Let $G$ be a topological group. Following Milnor one way of defining the total space of the universal bundle $EG$ of $G$ is to form the infinite join $$ EG = G^{\ast \infty} = G \ast G \ast \dots $$ equipped with the strong topology, which is the coarsest topology such that the coordinate maps to $[0,1]$ and $G$ are continuous. This is sometimes also called the coarse join.
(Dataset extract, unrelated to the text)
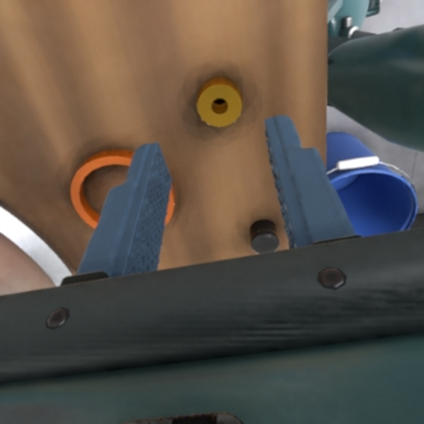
There is also a weak topology on the join, which identifies the finite parts with quotient spaces of $G \times \dots \times G \times \Delta^n$.
According to Segal we can identify this space with the geometric realisation of the category $\mathcal{C}_{G,\mathbb{N}}$ that has $G \times \mathbb{N}$ as its object space and a unique (non-identity) morphism between $(g,m)$ and $(h,n)$ if $n < m$. My first question is
Is the topology on $\lvert \mathcal{C}_{G,\mathbb{N}} \rvert$ really the strong topology? It looks more like the weak one.
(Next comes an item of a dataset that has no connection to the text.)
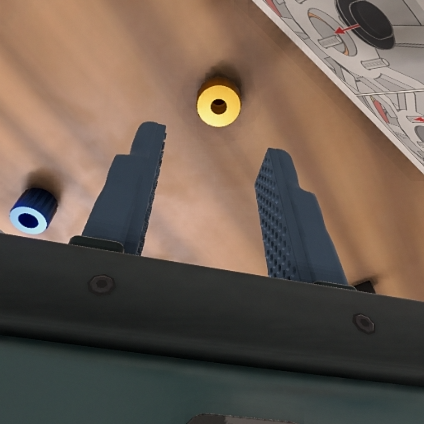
One of the reasons Milnor is using the strong topology is that for the strong topology it is easy to check that the group action $EG \times G \to EG$ is continuous. He states that he does not know that this is true for the weak topology. But the geometric realisation (the one that takes into account degeneracy maps) preserves products. So if $\mathcal{C}_{G,c}$ is the topological category with object space $G$ and only identity morphisms, then $$ \lvert \mathcal{C}_{G,\mathbb{N}} \rvert \times G \to \lvert \mathcal{C}_{G,\mathbb{N}} \rvert \times \lvert \mathcal{C}_{G,c} \rvert \to \lvert \mathcal{C}_{G,\mathbb{N}} \times \mathcal{C}_{G,c} \rvert \to \lvert \mathcal{C}_{G,\mathbb{N}} \rvert $$ where the last map is induced by the (continuous) action of $G$ on objects and morphisms, should be a composition of continuous maps. Hence, my second question is:
Why is it not obvious in Segal's picture that the action map is continuous?
Of course this question becomes trivial if the answer to the first one is that it is indeed the strong topology.